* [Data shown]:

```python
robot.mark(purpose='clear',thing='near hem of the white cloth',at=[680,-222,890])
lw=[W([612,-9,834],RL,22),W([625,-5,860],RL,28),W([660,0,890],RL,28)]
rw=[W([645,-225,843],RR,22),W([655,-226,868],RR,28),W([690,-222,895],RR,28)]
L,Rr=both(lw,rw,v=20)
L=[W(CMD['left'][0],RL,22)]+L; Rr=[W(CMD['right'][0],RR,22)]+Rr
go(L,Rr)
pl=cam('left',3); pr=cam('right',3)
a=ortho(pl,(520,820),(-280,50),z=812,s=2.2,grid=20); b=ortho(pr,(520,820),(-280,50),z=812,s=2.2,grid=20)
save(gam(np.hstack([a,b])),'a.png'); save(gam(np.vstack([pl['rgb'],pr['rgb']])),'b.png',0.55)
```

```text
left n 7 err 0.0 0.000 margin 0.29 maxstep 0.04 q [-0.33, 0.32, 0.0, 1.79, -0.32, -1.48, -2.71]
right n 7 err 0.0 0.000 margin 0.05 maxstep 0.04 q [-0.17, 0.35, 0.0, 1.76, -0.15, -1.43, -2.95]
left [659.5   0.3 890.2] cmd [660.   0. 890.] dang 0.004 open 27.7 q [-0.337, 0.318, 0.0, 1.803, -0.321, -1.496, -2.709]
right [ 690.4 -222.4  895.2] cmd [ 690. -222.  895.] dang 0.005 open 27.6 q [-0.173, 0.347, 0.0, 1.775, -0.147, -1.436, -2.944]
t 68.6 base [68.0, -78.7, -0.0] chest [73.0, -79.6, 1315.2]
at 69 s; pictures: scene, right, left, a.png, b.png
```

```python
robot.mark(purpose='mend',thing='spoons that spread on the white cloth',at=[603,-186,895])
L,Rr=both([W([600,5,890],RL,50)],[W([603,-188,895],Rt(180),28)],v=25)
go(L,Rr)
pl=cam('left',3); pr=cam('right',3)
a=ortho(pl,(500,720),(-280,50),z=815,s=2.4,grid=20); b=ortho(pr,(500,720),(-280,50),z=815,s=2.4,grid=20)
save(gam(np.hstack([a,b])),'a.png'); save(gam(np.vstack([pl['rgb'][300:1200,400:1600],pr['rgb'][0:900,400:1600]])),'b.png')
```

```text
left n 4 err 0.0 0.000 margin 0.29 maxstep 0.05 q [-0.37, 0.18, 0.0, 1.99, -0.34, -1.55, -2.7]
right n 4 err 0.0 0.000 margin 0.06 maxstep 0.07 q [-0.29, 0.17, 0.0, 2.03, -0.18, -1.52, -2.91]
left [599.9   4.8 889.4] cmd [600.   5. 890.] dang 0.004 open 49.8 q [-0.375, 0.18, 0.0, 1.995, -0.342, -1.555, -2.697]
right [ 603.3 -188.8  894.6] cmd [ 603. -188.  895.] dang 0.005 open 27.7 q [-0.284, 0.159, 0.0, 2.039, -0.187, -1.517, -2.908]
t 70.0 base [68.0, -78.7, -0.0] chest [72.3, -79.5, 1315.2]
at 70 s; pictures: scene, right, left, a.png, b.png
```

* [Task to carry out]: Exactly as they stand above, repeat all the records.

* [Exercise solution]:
```python
robot.mark(purpose='clear',thing='near hem of the white cloth',at=[680,-222,890])
lw=[W([612,-9,834],RL,22),W([625,-5,860],RL,28),W([660,0,890],RL,28)]
rw=[W([645,-225,843],RR,22),W([655,-226,868],RR,28),W([690,-222,895],RR,28)]
L,Rr=both(lw,rw,v=20)
L=[W(CMD['left'][0],RL,22)]+L; Rr=[W(CMD['right'][0],RR,22)]+Rr
go(L,Rr)
pl=cam('left',3); pr=cam('right',3)
a=ortho(pl,(520,820),(-280,50),z=812,s=2.2,grid=20); b=ortho(pr,(520,820),(-280,50),z=812,s=2.2,grid=20)
save(gam(np.hstack([a,b])),'a.png'); save(gam(np.vstack([pl['rgb'],pr['rgb']])),'b.png',0.55)
```

```text
left n 7 err 0.0 0.000 margin 0.29 maxstep 0.04 q [-0.33, 0.32, 0.0, 1.79, -0.32, -1.48, -2.71]
right n 7 err 0.0 0.000 margin 0.05 maxstep 0.04 q [-0.17, 0.35, 0.0, 1.76, -0.15, -1.43, -2.95]
left [659.5   0.3 890.2] cmd [660.   0. 890.] dang 0.004 open 27.7 q [-0.337, 0.318, 0.0, 1.803, -0.321, -1.496, -2.709]
right [ 690.4 -222.4  895.2] cmd [ 690. -222.  895.] dang 0.005 open 27.6 q [-0.173, 0.347, 0.0, 1.775, -0.147, -1.436, -2.944]
t 68.6 base [68.0, -78.7, -0.0] chest [73.0, -79.6, 1315.2]
at 69 s; pictures: scene, right, left, a.png, b.png
```

```python
robot.mark(purpose='mend',thing='spoons that spread on the white cloth',at=[603,-186,895])
L,Rr=both([W([600,5,890],RL,50)],[W([603,-188,895],Rt(180),28)],v=25)
go(L,Rr)
pl=cam('left',3); pr=cam('right',3)
a=ortho(pl,(500,720),(-280,50),z=815,s=2.4,grid=20); b=ortho(pr,(500,720),(-280,50),z=815,s=2.4,grid=20)
save(gam(np.hstack([a,b])),'a.png'); save(gam(np.vstack([pl['rgb'][300:1200,400:1600],pr['rgb'][0:900,400:1600]])),'b.png')
```

```text
left n 4 err 0.0 0.000 margin 0.29 maxstep 0.05 q [-0.37, 0.18, 0.0, 1.99, -0.34, -1.55, -2.7]
right n 4 err 0.0 0.000 margin 0.06 maxstep 0.07 q [-0.29, 0.17, 0.0, 2.03, -0.18, -1.52, -2.91]
left [599.9   4.8 889.4] cmd [600.   5. 890.] dang 0.004 open 49.8 q [-0.375, 0.18, 0.0, 1.995, -0.342, -1.555, -2.697]
right [ 603.3 -188.8  894.6] cmd [ 603. -188.  895.] dang 0.005 open 27.7 q [-0.284, 0.159, 0.0, 2.039, -0.187, -1.517, -2.908]
t 70.0 base [68.0, -78.7, -0.0] chest [72.3, -79.5, 1315.2]
at 70 s; pictures: scene, right, left, a.png, b.png
```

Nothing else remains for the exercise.